The advantage of a mental-illness-type dungeon lay in its influence over people’s thoughts, but a major flaw was that certain strong-willed individuals were hard to sway with external interference.
This was also a pretty good sample.
He set the “Murmuring Sphere” in the open drawer beneath him and continued, “Alright, let’s do a test. If you pass, you can be discharged immediately.”
The Scar Player snatched the medical record from his hand, filled in the answers to the test questions himself, and even added “Permission to be discharged” at the end on his own.
But after writing it, he didn’t receive any dungeon-clear notification. So he tossed the record book back. “You write it.”
Xu Huo chuckled. “That doesn’t follow the hospital’s normal procedure. Even if I write it, you still won’t be discharged.”
“I say you can, so you can!” As he spoke, the Scar Player launched himself from the chair, hurling a punch at Xu Huo’s face.
Xu Huo didn’t dodge or evade. But just two inches from his face, the fist stopped. The Scar Player was shocked and furious to find two straps suddenly wrapped around his arms, yanking him back so hard that even his chair almost tipped over.
Then he saw Xu Huo take out a remote control and press a button. Metal clasps popped out of the chair, completely trapping him in place!
“This isn’t real!” The Scar Player had inspected the hospital building from the outside. Before the dungeon started, it had been an abandoned building with shabby basic facilities—there were no chairs like this!
“Seeing is believing. Can’t you even be sure of what you saw with your own eyes?” Xu Huo picked up his pen in a practiced manner and made another note in the medical record. “It seems your delusions haven’t improved.”
The Scar Player’s eyes turned vicious, but he couldn’t do anything to Xu Huo. So he tried to wake himself up through self-harm, slashing his palm deeply with a small ring-knife. But the pain didn’t pull him out of the illusion—instead, it pulled him deeper. What should have been an ordinary wound now bled profusely, as if he’d cut an artery.
The constant dripping sound came from the floor. The Scar Player heard the doctor across from him say, “Self-harming tendencies. That means you definitely can’t be discharged.”

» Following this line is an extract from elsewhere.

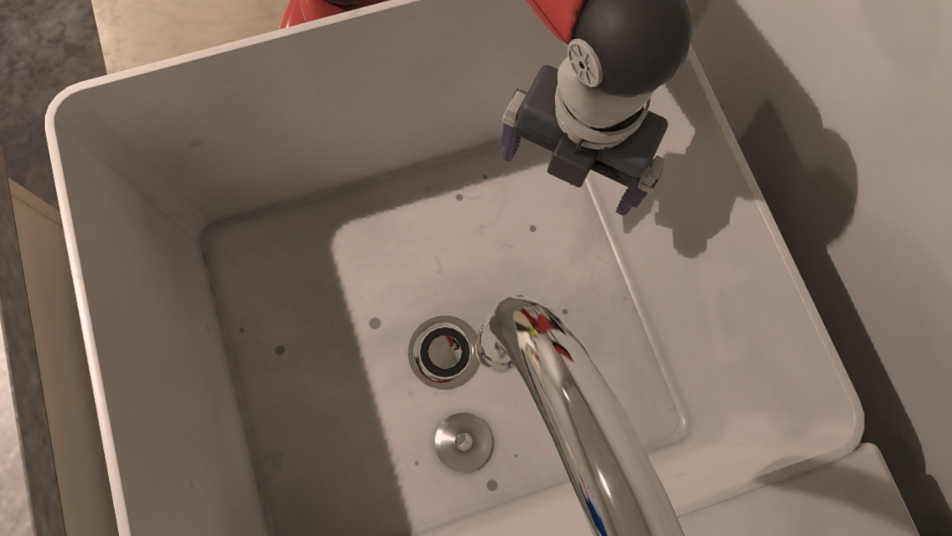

“I’ll fuck you…” the Scar Player started cursing, but then another dripping sound joined the first. He looked down—there was actually another wound on his left wrist!
*Drip! Drip!*
The sounds of blood falling kept overlapping. In just a few minutes, blood had pooled all around his chair. Countless inexplicable wounds had appeared all over his body, and they were all bleeding, impossible to stop!
“Save me! Save me!” The Scar Player’s face turned pale as he begged Xu Huo for help.
But Xu Huo just shook his head at him, a smile still on his face. “Falling into an illusion you can’t escape. Your illness is quite severe.”